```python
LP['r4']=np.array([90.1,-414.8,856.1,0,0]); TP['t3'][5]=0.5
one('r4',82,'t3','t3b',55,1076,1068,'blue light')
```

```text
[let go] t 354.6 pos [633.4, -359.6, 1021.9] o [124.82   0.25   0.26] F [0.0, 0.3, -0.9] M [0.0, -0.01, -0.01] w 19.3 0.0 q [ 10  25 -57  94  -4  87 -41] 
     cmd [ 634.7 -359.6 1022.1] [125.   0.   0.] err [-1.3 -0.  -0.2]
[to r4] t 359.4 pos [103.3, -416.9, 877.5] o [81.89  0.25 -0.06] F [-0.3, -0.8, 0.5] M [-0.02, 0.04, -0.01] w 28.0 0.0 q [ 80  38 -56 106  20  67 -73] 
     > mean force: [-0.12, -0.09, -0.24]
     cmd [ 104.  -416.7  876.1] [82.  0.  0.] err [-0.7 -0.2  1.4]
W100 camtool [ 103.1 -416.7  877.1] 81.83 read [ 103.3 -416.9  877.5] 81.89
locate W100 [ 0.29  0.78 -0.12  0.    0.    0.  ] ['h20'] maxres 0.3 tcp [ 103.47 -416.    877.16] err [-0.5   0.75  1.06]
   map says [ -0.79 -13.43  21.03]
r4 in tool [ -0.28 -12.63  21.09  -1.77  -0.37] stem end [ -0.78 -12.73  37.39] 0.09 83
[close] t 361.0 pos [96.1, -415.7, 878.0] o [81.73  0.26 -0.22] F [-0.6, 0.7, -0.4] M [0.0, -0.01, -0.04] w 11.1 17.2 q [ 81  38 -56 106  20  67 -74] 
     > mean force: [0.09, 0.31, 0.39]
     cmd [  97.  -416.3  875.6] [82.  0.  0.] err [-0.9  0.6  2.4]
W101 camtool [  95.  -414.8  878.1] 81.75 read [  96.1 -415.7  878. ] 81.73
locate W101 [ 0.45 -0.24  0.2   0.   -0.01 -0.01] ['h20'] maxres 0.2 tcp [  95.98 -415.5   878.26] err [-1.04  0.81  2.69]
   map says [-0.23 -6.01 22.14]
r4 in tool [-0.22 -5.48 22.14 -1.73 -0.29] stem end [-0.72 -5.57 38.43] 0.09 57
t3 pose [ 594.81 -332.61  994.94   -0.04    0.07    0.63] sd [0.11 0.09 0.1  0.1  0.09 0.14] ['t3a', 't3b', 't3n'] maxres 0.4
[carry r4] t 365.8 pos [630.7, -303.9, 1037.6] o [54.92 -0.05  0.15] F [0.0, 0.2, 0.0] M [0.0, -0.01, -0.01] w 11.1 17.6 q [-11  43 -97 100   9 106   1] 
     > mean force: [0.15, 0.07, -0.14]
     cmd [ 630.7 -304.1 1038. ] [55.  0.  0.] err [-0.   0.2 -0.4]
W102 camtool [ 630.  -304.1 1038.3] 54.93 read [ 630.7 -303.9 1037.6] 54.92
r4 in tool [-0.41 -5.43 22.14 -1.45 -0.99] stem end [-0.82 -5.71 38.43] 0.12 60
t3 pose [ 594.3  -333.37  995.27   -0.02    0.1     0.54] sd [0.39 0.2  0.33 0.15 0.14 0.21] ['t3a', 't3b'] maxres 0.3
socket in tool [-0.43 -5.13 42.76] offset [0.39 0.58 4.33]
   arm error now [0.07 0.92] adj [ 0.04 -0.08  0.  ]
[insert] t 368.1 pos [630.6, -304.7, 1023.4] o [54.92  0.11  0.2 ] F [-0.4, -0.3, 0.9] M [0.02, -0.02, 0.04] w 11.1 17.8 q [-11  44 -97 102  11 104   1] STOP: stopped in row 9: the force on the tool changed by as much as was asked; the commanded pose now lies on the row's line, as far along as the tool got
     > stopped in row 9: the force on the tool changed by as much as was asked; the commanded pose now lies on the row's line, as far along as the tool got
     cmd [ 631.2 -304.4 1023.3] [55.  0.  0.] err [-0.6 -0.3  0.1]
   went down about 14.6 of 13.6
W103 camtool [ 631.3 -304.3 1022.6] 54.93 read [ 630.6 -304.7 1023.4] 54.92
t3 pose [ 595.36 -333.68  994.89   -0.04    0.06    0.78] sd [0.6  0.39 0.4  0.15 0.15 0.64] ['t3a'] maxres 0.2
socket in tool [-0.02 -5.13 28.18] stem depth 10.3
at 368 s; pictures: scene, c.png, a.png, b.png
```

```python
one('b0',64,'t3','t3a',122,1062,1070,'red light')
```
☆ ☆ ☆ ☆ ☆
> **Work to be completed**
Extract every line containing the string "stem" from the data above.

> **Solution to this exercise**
r4 in tool [ -0.28 -12.63  21.09  -1.77  -0.37] stem end [ -0.78 -12.73  37.39] 0.09 83
r4 in tool [-0.22 -5.48 22.14 -1.73 -0.29] stem end [-0.72 -5.57 38.43] 0.09 57
r4 in tool [-0.41 -5.43 22.14 -1.45 -0.99] stem end [-0.82 -5.71 38.43] 0.12 60
socket in tool [-0.02 -5.13 28.18] stem depth 10.3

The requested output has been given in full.